Stability requires lying, stability requires truth. So which is true?
Both. It depends on who is lying, and for what reasons, and who is believing the lies, and for what reasons.
People live by lies because, as the man said "Mister, you can't handle the truth!"
Maybe you putter along in the easy belief that almost everyone can handle the truth. I don't know, because you never talk about them, perhaps due to a compact you've made with yourself about the world you live in, and the social penalties imposed on those who speak the truth, without regard for whose God is impugned, whose unfaltering patriotism is analyzed, whose SUV is maligned, whose inability to see everyone in the world as equal in rights to Americans.
I run a hard course, Friend, and that jackass Evan Sayet ain't even close to understanding it. I don't hate America, but I think she's been betrayed by those who won't understand that the basic requirement for democracy is clear knowledge of the truth.
The most significant comment on this is from Ben Franklin, atheist, inventor, author and friend of the ladies: when asked, on emerging from the hall where the Constitution had just been signed, what kind of government we now had, said "A Republic, if you can keep it!"
I took that to mean that he understood that human governance depends on humans maintaining their highest standards of understanding of the world, and he also understood that the men who hammered out the Constitution understood, as he did, that handing the responsibility for governance to representatives elected by popular vote was at best risky, because popular vote depends on being popular, and the truth has never been popular.
We see that today, with 70% of Americans being willing to say they believe in angels, more than half thinking Iraq was connected to 9/11, and when universal health care is dismissed as socialism. These are foolish, lazy things to think, and I'm sure at times you know that.
But it doesn't enter into your fortress of rhetoric, just like I'm not allowed in Ben's, because I know where the key foundation block is, and I have a crowbar.
So, if you understand what I'm getting at, and are offended, I understand. Been nice knowing ya, but I'm not about to start watching Evan Sayet or David Horowitz or Ann Coulter, or any of the sell-outs of the fright-wing talk show circuit. I know why they sit around and backslap each other into thinking they live in the greatest nation on earth, with the biggest military (right now) and the best standard of living (for them).
I'm not interested in listening to someone tell me that something called a Liberal always sides with evil, is dedicated to teenage promiscuity, hates America, has no morals, can have no morals since they don't believe in God, etc. etc.
I already have many many discussion with people who carefully follow the rules of evidence-based thinking, understand you can construct morality from three kids in a sandbox, and the distinction between what you want to believe and what unobligingly exists.
Remember the soldiers.
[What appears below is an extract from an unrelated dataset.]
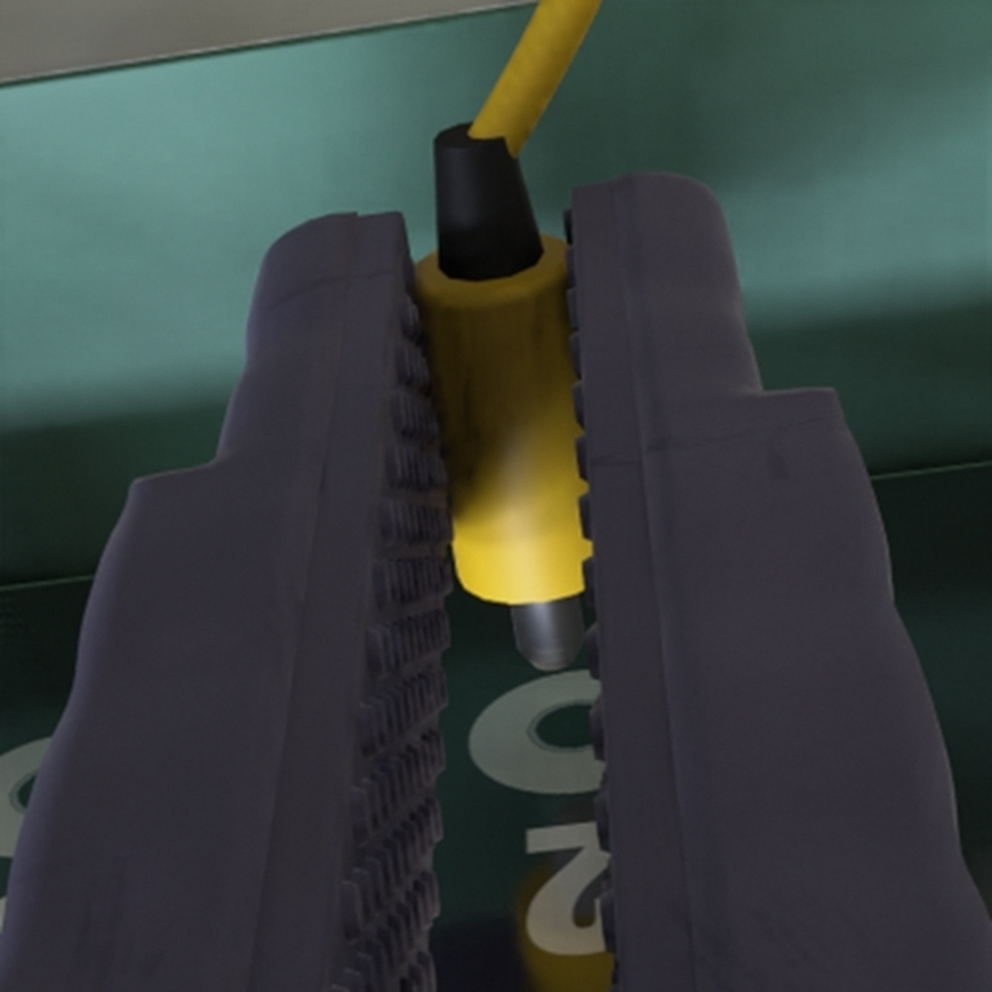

They didn't need to die, just like the next ten thousand who will die for sloppy thinking, greed and faith.
Ormond Memorial Day 2007
Incidentally, I will be posting this as a diary. Your name will not appear, although your persona will. Nobody knows I know you, except as "a longtime friend from high school who although very smart, is too comfortable to think hard thoughts."
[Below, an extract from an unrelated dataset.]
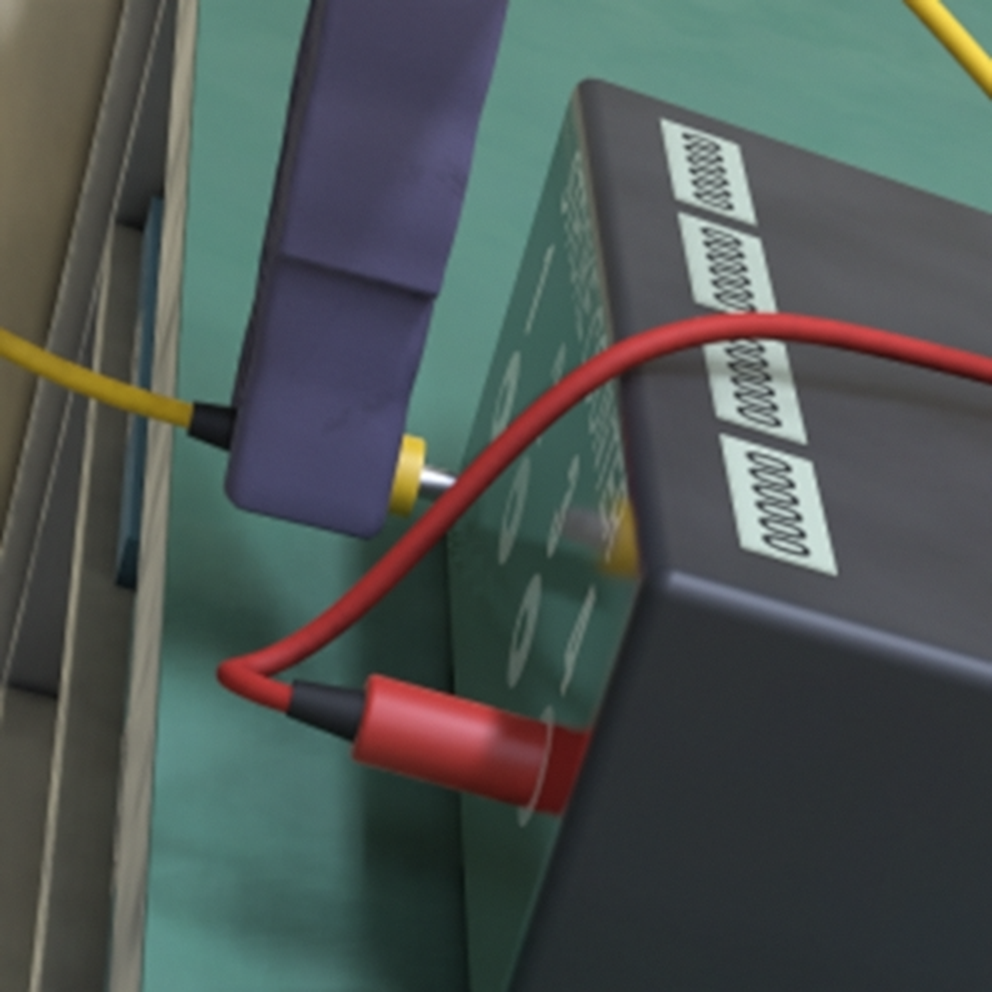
Ain't I diplomatic? Prove me wrong. Start by admitting there is no evidence for God (I know proof is impossible.) Then analyze Straussian politics using cognitive science and governance theory staying always with the best scientific evidence, free of patriotism and appeals to America the Beautiful.
If you can't do that, then why should we talk? About them Cubbies, the weather, the burning Everglades? Soon enough. Got your food and water supplies laid away?